Lisp: A Cult I Almost Joined (2005)
> For the non-programmers among you, here's the executive summary of how to program: 1. Surf the Net for packages by other people that do what you need to get done. 2. Repeat step one until you've gathered everything you need. 3. Write a program that calls the modules you've collected. This is a great method, because step three is potentially very brief, provided there are enough modules out there.
This is true of some programming, but not all. If I need to do some quick data munging, or build a CRUD application, lisp may not provide any benefits over another language in which I am equally skilled. But if I am programming in a complicated domain or doing exploratory work, I would rather be using lisp than any other language.
The point the author brings up about the lack of Lisp modules in 2005 is an interesting one and reminds me of the article "Why Perl Didn't Win", posted within the last few days. Browsing clojars.org, a Clojure repository, reveals that there are 11,435 libraries at the time of my writing.
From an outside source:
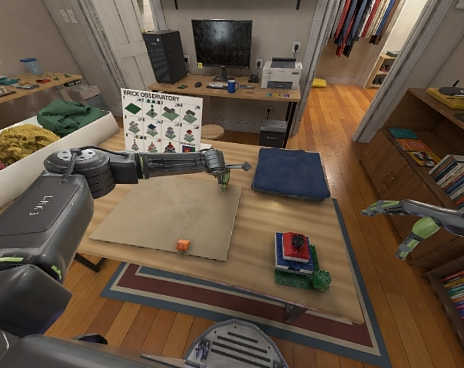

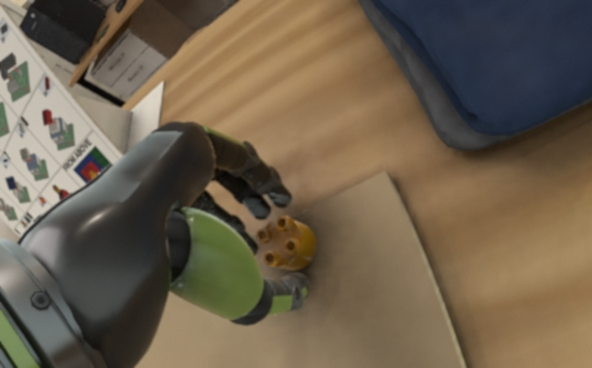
That is a great improvement, vastly exceeding the author's positive example of Python's 249 modules at the time. PyPI, a Python repository, currently lists 54,060, so clearly Python is still much more popular than Clojure. Yet, the 11K Clojure libraries seems to be a direct contradiction to his statement: "And lisp modules? Well, every part of the code can modify every other part. You can write a whole new grammar if you're so inclined. None of this helps with the goal of downloading a random package and easily calling whatever you want from it with minimal hassle. There's just a fundamental conflict between easy modularity on the one hand, which requires lots of restrictions and boring standard forms, and fluid modifiability on the other." The Clojure community has made great strides in promoting the adoption of a Lisp among programmers and enterprises.
> When I was in Morocco, several different people told me that Neil Armstrong converted to Islam after seeing the Earth, and that Cat Stevens converted. At first, this was OK, but soon, after the third person or so mentioned this pair, I got to wondering, maybe they're the only ones.
In case anybody else wondered about this: Neil's Armstrong purported conversion is a hoax that has its origins in an Indonesian pop song from the 80s (Indonesia is a major muslim country). [1]
Cached version: http://webcache.googleusercontent.com/search?q=cache:YnwCUmQ...
> If, on appropriate occasions, the members tell, enjoy, trade, and/or devise transgressively funny jokes about their denomination, it's a church.
> If such jokes reliably meet with stifling social disapproval, it's a cult.
An interesting definition I totally disagree with. It's the social disapproval that turned any of us into geeks, and guess what - I personally like it that way. Society approves mostly things that are pointless or boring anyway. An example: why do you think HN guidelines advocate against posting mainstream news?
I tried out Lisp sometime around 2009 or so and immediately realized it was a toy language. Interesting for it's unique approach to structuring code, but ultimately designed for a certain kind of mathematical elegance over practical functionality. It grew especially popular with ai researchers, because they were searching for beautiful answers to the messy problem of intelligence, and didn't think performance was as critical as ideas. And it grew fans here and there for certain low-performance applications because it was one of the first languages with productivity enhancing features like garbage collection.
Lisp may have been "mind blowing" before untyped scripting languages were a dime a dozen, but these days the only thing mind-blowing about it is that people still use it when there are much better alternatives.
I wouldn't call it a cult. I find a lot of people who write CL / SBCL don't care much for Clojure. That was a few years ago though, so maybe this has changed?